He could have been easily overlooked, in the midst of sawdust and shavings, but there he was, her benefactor, swathed in a ratty
sleeping bag, in the fetal position, a six-pack of beer and a small plastic pill bottle situated near his head. It had not been her intention to spy, yet she continued to stand at the window, transfixed, as he twitched one way and then the other, suddenly shouting in his sleep and flailing about. A hand scuttled across the floor, crablike, in search of something it could not find before retreating into the folds of the bag. She could hear the occasional burst of snoring, rattling through the thin panes of glass, then stood there another ten seconds before putting it all together . . . the lights she had seen through the trailer window, no matter the hour, the figure supine before her . . . “My God,” she said, half aloud, surprising herself with the sound of her own voice. “He sleeps with the lights on.”

7

F
AHEY

S FINEST
hours were, in retrospect, rather short lived. In the years that followed he would mark their passing by a single incident. In Tijuana, Fahey had become friends with a family who wanted to emigrate, albeit illegally, to the United States and he had offered to help. The farm was still his home, though he was rarely there. He often slept on the beach in those days, rising early to catch the morning glass, going to school, or not, as the spirit moved him. No one seemed to mind, certainly not his father. Weekends were spent lifeguarding in Rosarito, where Hoddy had contrived to establish a training program for Mexican lifeguards, and that was how Fahey met the family in question, dragging their dog from the shore break on a Sunday afternoon as a big south swell swept the beaches at a dangerous clip. The plan was hatched later in the day, amid beers and tacos in the People’s Park overlooking the river valley.
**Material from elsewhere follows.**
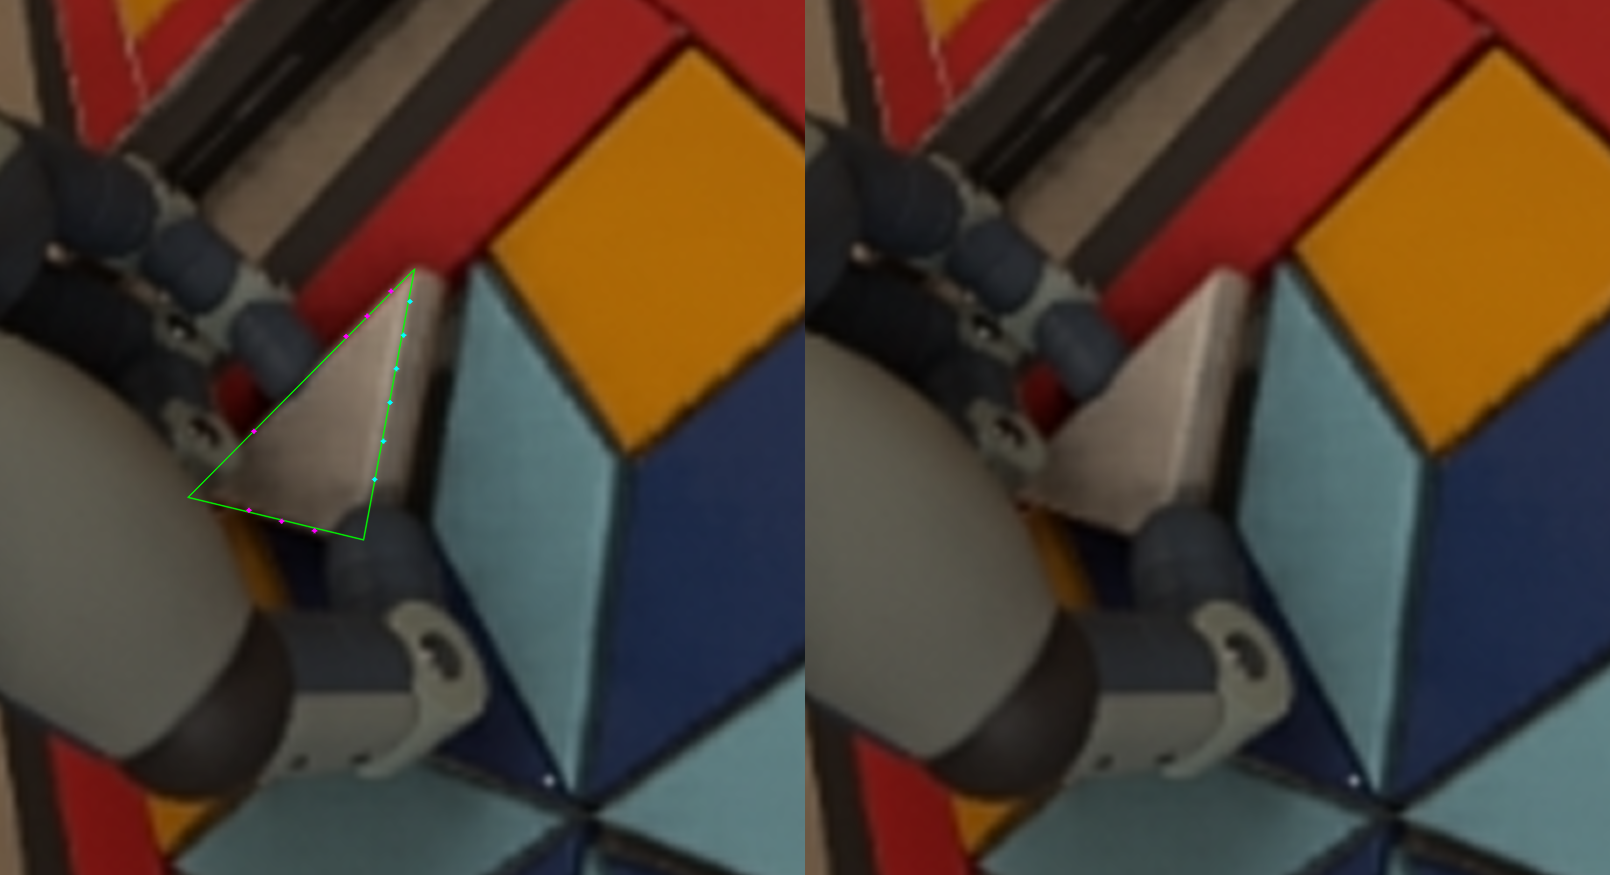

The family would have to make its own way out of Tijuana but once in the valley, Fahey could offer the farm as safe haven. Later, he would help them to move farther north. He cleared the plan with the old man, who claimed not to give a rat’s ass, joking that all he wanted for his hospitality was a bottle of good tequila, meaning some particularly objectionable brand of rot-gut, chocolate-flavored shit most likely banned in the States but sold in Tijuana to anyone foolish enough to buy it and for which, in the midst of his decomposition, the old man had developed a taste. Fahey had gotten it for him himself, of course, given it to the family to bring with and was up at midnight one week hence to meet them in the old avocado grove at the mouth of Smuggler’s Gulch. He could, to this day, still see them there, beneath those darkened limbs—mother, father, assorted offspring and relatives, all smiles and open arms, the tequila in a brown paper bag, walking to America, emerging from the ground fog like the ghosts they were soon to become, because in America, Lucian Fahey was waiting.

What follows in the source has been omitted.